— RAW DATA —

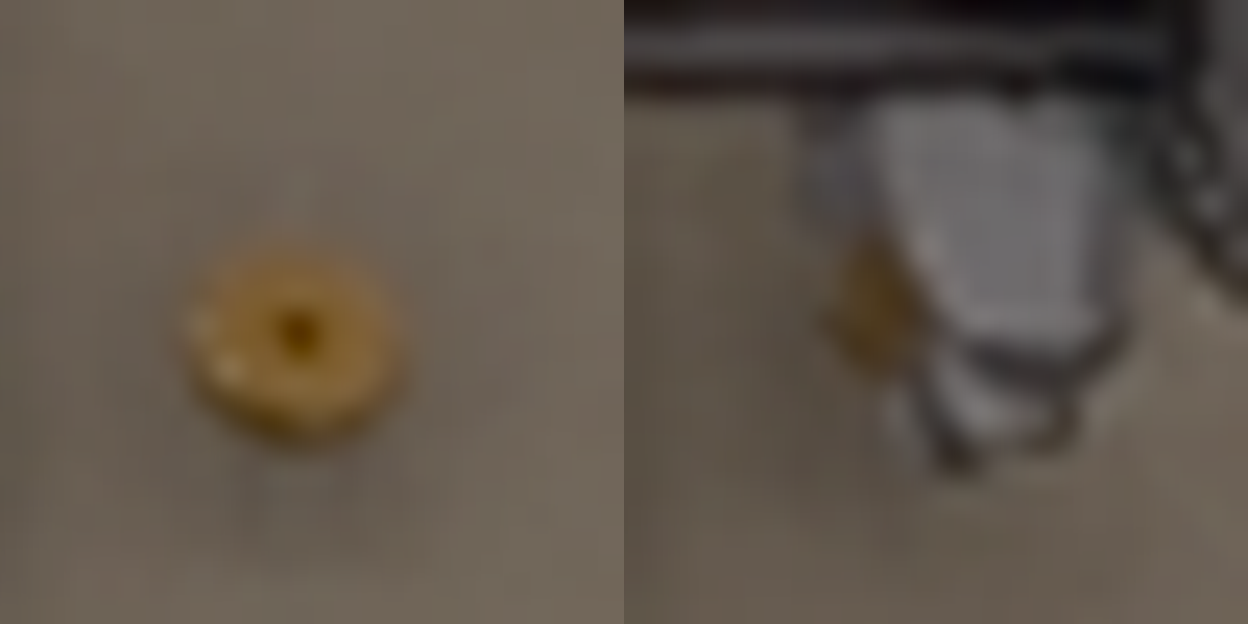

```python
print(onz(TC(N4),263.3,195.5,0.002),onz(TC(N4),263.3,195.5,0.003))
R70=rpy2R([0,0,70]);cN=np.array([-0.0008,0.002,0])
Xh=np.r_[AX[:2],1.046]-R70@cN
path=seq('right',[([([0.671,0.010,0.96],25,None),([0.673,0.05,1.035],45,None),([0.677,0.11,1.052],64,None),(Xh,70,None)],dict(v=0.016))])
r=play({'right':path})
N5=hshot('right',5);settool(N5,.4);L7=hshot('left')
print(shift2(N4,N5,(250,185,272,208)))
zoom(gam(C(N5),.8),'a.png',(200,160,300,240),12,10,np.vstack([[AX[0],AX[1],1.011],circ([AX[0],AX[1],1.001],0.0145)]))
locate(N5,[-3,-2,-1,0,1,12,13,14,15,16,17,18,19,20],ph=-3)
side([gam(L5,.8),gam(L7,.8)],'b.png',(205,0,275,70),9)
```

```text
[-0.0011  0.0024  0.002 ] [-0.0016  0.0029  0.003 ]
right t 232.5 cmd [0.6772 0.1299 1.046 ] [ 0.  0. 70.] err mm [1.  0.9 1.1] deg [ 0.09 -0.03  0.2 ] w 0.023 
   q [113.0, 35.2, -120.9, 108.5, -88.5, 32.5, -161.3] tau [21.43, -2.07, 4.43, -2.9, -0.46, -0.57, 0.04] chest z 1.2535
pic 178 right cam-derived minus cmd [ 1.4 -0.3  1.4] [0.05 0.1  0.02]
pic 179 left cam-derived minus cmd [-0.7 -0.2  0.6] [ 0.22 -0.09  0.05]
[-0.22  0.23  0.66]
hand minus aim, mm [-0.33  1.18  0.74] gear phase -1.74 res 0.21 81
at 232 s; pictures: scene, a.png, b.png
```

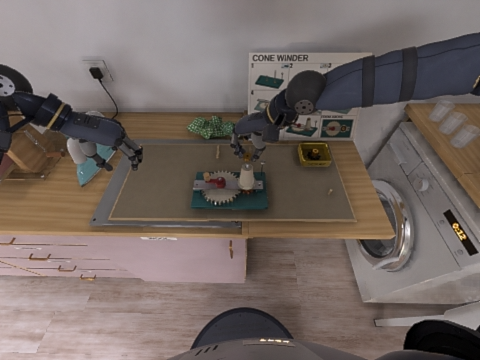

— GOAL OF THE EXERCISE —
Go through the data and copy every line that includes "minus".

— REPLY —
pic 178 right cam-derived minus cmd [ 1.4 -0.3  1.4] [0.05 0.1  0.02]
pic 179 left cam-derived minus cmd [-0.7 -0.2  0.6] [ 0.22 -0.09  0.05]
hand minus aim, mm [-0.33  1.18  0.74] gear phase -1.74 res 0.21 81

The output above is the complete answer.